Editorial: Board of Education racks up another failure

Show me the money!” Cuba Gooding Jr. shouted in “Jerry Maguire.” Too bad the D.C. Board of Education didn’t do the same. A grand jury is now looking into allegations made by former employees that Brenda Belton, executive director of BOE’s Office of Charter Schools, passed out $307,000 of federal funds in no-bid contracts to companies run by her relatives and friends.

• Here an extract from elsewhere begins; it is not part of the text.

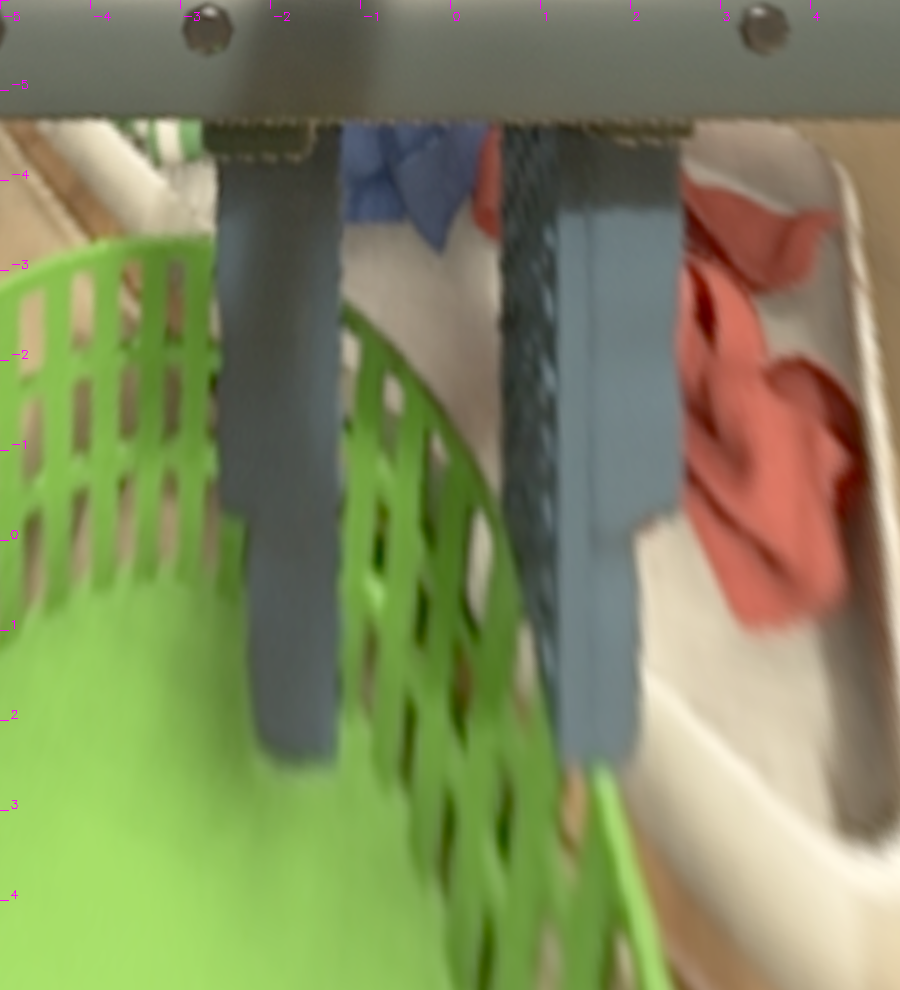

In Wednesday’s Examiner exclusive, reporters Bill Myers and Scott McCabe reported that Belton — whose officewas raided by FBI agents in May — is suspected of steering charter school funds to five companies with close ties to her. Three allegedly shared the same tax ID numbers and were not even registered as D.C. businesses, including Equal Access in Education, whose listed address proved to be a vacant Northwest row house once owned by Belton and now co-owned by her daughter.

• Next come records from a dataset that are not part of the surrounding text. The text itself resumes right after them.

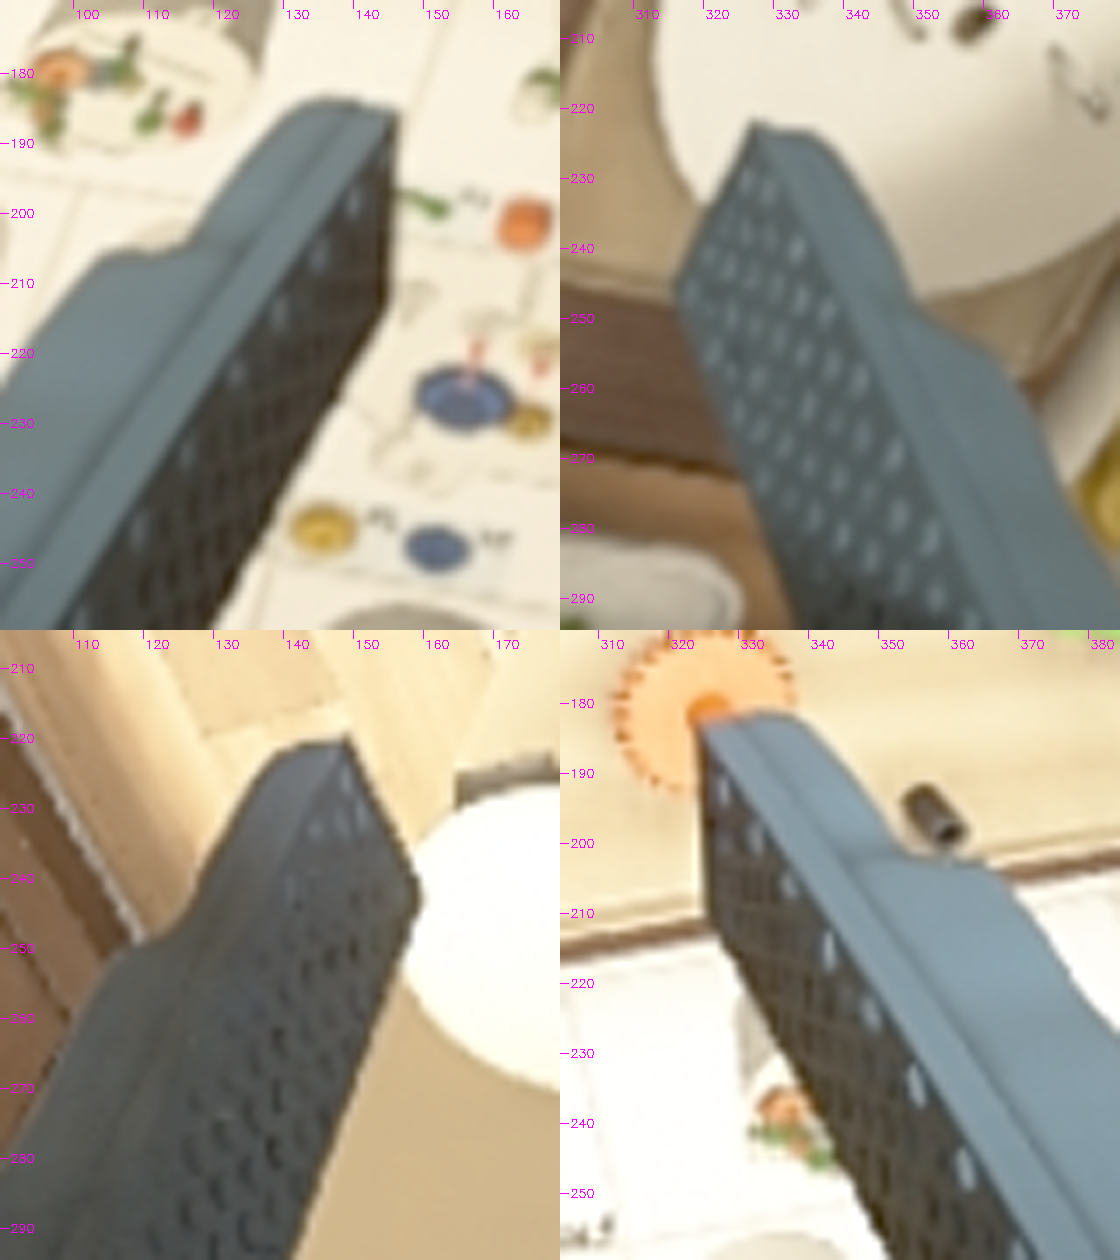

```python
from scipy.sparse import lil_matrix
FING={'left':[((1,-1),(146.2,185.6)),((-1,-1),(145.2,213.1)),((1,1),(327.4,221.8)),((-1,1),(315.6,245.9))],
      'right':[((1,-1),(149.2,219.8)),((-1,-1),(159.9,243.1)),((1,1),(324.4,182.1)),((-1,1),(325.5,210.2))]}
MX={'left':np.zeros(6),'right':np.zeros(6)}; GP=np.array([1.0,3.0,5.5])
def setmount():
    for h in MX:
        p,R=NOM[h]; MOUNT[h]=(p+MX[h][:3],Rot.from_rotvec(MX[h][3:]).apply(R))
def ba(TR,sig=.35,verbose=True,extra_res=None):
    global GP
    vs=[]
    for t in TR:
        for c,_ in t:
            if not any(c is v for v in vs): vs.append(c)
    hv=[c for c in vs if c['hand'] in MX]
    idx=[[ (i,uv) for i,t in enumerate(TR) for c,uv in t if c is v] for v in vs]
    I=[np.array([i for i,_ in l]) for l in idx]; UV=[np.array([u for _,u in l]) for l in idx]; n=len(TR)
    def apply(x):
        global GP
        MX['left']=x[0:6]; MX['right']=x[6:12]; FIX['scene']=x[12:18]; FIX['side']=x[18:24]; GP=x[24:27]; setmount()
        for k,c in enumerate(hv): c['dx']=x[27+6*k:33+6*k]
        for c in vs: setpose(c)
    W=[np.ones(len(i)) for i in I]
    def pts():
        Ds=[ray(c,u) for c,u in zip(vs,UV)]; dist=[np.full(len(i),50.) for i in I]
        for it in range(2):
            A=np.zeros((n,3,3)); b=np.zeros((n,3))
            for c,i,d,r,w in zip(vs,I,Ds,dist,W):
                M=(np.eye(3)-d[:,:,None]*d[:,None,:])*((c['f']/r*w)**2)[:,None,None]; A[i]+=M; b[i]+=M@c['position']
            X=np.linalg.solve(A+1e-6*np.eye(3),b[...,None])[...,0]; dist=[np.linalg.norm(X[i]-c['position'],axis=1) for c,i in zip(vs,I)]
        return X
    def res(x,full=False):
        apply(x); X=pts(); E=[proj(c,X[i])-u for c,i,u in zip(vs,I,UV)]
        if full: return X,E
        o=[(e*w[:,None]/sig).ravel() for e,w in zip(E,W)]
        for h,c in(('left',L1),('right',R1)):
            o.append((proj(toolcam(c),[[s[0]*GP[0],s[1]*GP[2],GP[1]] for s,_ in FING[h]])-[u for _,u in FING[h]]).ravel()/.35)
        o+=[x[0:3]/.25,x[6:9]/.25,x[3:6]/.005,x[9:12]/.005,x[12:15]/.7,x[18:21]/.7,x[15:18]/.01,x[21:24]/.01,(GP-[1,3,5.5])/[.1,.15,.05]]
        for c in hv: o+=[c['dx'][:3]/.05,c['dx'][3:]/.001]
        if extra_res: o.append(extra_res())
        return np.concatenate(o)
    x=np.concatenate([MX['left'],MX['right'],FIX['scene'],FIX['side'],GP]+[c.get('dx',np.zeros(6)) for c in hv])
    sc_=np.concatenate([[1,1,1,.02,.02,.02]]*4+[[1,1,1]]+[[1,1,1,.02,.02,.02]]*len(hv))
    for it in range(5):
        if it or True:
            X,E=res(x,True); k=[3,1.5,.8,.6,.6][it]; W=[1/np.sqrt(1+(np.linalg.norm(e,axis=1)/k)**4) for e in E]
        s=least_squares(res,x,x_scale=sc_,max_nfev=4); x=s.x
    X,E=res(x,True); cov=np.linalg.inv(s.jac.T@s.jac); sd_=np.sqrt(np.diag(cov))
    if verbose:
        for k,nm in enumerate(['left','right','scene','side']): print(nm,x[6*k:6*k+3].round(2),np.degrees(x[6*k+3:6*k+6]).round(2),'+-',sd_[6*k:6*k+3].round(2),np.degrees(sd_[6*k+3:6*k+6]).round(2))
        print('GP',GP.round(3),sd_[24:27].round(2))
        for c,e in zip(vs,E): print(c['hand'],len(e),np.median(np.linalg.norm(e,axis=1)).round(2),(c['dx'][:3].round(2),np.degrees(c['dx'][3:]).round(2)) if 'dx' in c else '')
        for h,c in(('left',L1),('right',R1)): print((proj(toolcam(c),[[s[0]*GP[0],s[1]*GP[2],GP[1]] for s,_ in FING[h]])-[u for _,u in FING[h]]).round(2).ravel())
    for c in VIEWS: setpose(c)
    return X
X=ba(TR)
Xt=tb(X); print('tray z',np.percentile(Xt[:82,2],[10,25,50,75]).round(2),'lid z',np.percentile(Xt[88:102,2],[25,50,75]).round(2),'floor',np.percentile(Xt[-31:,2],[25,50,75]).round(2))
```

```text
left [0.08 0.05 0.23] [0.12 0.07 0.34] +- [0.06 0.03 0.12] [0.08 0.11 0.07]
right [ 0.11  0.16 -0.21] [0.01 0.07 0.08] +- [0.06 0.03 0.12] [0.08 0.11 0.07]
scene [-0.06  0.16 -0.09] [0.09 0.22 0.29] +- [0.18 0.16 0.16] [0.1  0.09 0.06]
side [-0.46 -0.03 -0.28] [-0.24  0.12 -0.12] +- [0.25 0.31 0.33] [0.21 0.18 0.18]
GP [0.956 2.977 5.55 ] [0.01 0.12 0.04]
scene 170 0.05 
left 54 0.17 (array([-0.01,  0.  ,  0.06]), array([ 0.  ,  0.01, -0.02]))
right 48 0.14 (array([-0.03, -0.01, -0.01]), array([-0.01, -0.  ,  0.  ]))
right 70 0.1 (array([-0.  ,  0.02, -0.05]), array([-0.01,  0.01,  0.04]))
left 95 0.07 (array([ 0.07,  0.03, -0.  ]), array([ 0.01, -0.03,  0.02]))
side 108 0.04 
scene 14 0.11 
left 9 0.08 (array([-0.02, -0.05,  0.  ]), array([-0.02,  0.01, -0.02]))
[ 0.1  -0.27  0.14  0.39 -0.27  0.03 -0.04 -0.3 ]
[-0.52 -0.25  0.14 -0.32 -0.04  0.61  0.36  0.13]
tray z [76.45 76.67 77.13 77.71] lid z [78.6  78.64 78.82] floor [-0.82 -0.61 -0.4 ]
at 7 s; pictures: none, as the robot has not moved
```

When members of Congress passed the D.C. School Reform Act a decade ago, it designated two official charter school authorizers: the Board of Education and an independent Public Charter School Board. This was their first — but not last — mistake. They should have seen it coming.

A November 2005 Government Accountability Office report pointed out that the federal law “does not require the BOE Office of Charter Schools to obtain an annual financial statement audit,” although PCSB is required to do so. Another key difference: Bolton’s office “relied on the schools‚ annual financial statement audits for key information related to financial oversight, [and] has not developed a system to assign priority to schools whose audits identified ongoing problems.” PSCB, on the other hand, “targeted additional monitoring on schools that needed more oversight.”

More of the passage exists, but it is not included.